Winter: Prepare for exercise. What you do before you start an exercise program will be of greater benefit than you think. Putting yourself in the right frame of mind before you begin will help ensure long-term success, instead of being defeated before you begin.
Make exercise and eating better your friend, not your enemy. You must decide that a healthier lifestyle is what you want because of something that is highly motivating. Think of those people who are important in your life –– children, grandchildren spouse, parents, friends –– and the love that you share with them. You want to be around for them as long as you can and they want you to be.
Q: What is the biggest mistake people make in starting a new fitness routine?
Darling: Trying to change everything all at once, making one small setback and then giving up completely. People need to be patient with themselves. We all are human and we all make mistakes. We need to just get back on track and move forward.
Scruggs: Many people to not keep track of their fitness progress. We have cards available for members to track their fitness. Log how many minutes you are on a treadmill. Log how much weight or how many repetitions you can lift. Track your progress. You will impress yourself.
Also, not learning how to use the machines properly is a mistake. Take advantage of our fitness orientation class. Excuses are easy; don’t give up after two or three weeks.

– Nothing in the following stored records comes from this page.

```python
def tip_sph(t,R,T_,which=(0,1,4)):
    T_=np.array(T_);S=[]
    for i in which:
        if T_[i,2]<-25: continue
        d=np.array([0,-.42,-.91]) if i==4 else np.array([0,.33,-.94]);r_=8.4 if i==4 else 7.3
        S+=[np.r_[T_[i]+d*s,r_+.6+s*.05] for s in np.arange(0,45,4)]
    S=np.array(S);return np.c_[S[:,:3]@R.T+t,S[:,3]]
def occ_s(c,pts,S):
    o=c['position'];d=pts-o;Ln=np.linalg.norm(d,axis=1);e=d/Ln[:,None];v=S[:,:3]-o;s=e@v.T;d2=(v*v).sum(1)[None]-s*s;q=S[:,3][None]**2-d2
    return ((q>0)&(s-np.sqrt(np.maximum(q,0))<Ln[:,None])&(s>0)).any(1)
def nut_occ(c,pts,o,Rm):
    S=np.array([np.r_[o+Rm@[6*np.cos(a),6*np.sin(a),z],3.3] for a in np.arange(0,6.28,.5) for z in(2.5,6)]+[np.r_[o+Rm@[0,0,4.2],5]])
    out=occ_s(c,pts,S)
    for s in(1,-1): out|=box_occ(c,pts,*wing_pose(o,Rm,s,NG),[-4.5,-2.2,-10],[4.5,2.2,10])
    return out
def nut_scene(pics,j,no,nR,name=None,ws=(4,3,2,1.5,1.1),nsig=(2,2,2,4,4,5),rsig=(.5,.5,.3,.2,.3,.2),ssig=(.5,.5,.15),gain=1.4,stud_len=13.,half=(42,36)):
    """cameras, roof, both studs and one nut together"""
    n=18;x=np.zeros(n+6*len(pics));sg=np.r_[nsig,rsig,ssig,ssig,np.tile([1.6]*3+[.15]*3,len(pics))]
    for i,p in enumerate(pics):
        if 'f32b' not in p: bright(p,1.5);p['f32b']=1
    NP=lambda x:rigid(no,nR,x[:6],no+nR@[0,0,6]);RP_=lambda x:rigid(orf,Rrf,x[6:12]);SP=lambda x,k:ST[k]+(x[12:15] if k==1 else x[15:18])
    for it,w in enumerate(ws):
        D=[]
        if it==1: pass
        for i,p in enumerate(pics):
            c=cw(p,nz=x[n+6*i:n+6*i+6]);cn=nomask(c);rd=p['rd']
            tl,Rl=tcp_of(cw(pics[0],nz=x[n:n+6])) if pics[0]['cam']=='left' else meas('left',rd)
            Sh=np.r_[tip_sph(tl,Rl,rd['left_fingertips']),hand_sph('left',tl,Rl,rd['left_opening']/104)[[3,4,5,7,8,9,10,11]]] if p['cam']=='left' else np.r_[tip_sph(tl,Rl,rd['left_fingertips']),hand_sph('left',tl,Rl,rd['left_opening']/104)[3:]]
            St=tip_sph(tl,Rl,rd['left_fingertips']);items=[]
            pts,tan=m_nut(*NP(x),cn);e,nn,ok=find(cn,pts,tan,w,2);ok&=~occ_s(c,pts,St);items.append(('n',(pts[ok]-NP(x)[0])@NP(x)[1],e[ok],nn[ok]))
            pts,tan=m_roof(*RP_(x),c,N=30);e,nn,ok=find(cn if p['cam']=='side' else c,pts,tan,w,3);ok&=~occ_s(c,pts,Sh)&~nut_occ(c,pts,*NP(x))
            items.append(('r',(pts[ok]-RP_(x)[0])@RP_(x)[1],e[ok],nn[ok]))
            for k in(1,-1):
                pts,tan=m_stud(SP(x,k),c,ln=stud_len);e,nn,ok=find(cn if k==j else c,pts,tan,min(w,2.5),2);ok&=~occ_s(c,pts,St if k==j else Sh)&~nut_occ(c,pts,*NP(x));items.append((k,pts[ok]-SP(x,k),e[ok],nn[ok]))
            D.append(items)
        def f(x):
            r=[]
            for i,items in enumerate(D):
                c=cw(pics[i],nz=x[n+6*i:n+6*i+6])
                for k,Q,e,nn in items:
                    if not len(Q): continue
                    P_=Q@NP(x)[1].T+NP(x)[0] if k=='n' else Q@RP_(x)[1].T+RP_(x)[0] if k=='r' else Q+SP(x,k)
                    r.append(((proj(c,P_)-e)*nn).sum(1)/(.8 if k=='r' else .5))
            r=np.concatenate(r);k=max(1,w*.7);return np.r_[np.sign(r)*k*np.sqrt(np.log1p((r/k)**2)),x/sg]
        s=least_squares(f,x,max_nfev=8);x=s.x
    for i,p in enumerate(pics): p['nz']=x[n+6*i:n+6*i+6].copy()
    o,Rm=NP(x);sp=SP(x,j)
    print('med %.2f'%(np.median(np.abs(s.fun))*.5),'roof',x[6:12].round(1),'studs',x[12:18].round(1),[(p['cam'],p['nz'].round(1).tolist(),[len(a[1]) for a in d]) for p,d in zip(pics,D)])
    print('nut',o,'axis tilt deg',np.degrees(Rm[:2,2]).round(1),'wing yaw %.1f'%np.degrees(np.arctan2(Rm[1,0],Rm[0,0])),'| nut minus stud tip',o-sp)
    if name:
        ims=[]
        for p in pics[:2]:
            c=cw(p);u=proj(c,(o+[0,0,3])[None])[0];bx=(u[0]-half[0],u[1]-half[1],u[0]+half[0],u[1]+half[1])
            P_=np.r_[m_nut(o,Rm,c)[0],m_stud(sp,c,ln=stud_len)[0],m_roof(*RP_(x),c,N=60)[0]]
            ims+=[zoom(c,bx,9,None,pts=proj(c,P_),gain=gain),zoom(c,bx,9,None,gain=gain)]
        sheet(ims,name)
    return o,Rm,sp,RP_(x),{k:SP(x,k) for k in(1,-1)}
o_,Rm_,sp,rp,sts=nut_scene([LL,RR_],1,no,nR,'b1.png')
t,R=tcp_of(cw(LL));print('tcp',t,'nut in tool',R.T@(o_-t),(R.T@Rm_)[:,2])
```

Winter: There is no shortage of mistakes that people make, but one of the big ones is making it more difficult that it needs to be. The human body was designed to be active. Exercise improves digestion, increases energy and endurance, helps to reduce stress and anxiety, as well as affecting our brain chemistry by elevating “feel good” hormones.
But when you make the decision to get these benefits through exercise, you have to remember to not do too much. Research has shown that exercising 30 minutes, three times a week can be effective. While you can benefit from more, you don’t necessarily need more, especially if it’s going to make you quit. The more you do, the more likely you are to quit because you can’t do it all.
Q: What new developments or reminders will be surprising or helpful to people?
Darling: This is not new, but I believe that people don’t realize the importance of stretching daily. The difference in daily life is very noticeable.
Scruggs: Many classes now are addressing core and back strengthening. Many people have back problems and core training can help strengthen the back. Classes that we offer that address this are Bozu, yoga on the ball and pilates.
Exercise is for all ages. Water aerobics is a class that many older people enjoy as it is less stressful on joints. Our instructors are true professionals. They help each class member achieve their goals.
Winter: We like to focus on the Trilogy of Good Health: exercise, weight management and supplementation. If we are to be as healthy as we can be, we need to pay attention to each of these elements. Our bodies were created to work well and be healthy if we provide them with what they need, through activity and proper nutrition. Only by providing those things do we have a chance to optimal health.